RRT is the basic treatment for severe AKI after liver transplantation. However, clinicians disagree widely about the timing of initiating RRT. A large prospective double-blind controlled study showed that early initiation of RRT is beneficial in reducing 90-day mortality26. Early identification of high-risk patients and timely initiation of RRT treatment are of great significance to improve the survival rates of patients. In our study, only 10 patients need to receive RRT, much lower than other studies, which may be due to our center's strict indications for RRT27,28. Whether it is related to the use of furosemide needs to be further discussed. We found that urine volume < 500 ml within 6 h after FST had an excellent predictive value for RRT (AUC = 0.944, sensitivity 90%, specificity 90.91%), much higher than other biomarkers used in similar studies. However, we cannot determine whether early RRT is of positive significance in high-risk AKI patients after liver transplantation. Whether early RRT treatment has a positive effect on improving patient survival remains to be judged by further prospective studies.

It is also worth noting that, this is a single center retrospective study, which may be inconsistent with the treatment standards of other centers.
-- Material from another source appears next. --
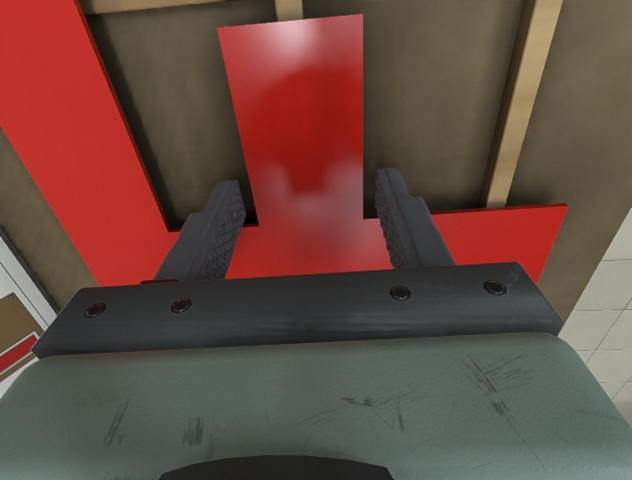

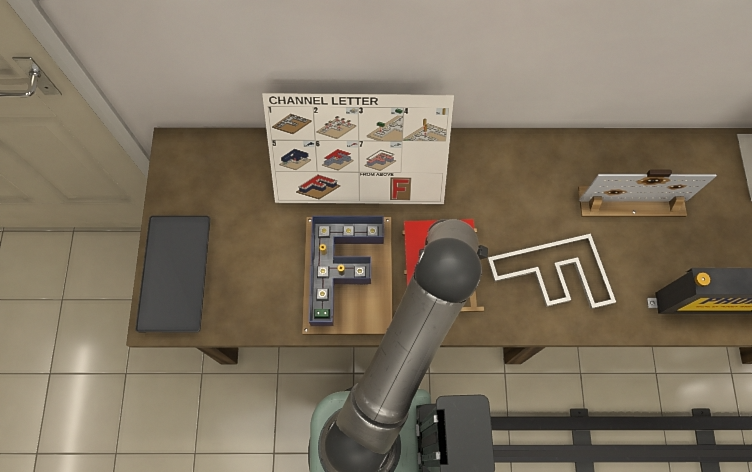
For example, we have always been cautious about RRT, and the dose of furosemide during the operation was inconsistent (however, there is no significant difference in the dose of furosemide between the non AKI and AKI group). This study also has other limitations. Due to the lack of clinical data of some patients, there is no complete data of NGAL, KIM-1, IL-18, and other biomarkers to make a horizontal comparison with FST. Moreover, because of the limited number of patients with AKI stage 3, there is a lack of sufficient independent cohort to verify the effectiveness of the results. It needs to be verified by prospective clinical study.

Conclusion

Severe AKI after liver transplantation seriously affects the outcome of patients. As a renal tubular function evaluation test, FST can quickly and accurately predict AKI stage 3, as well as RRT after the operation. At the same time, it is easy to operate. Further prospective studies are still needed to determine whether FST can be used as a starting standard of RRT after liver transplantation.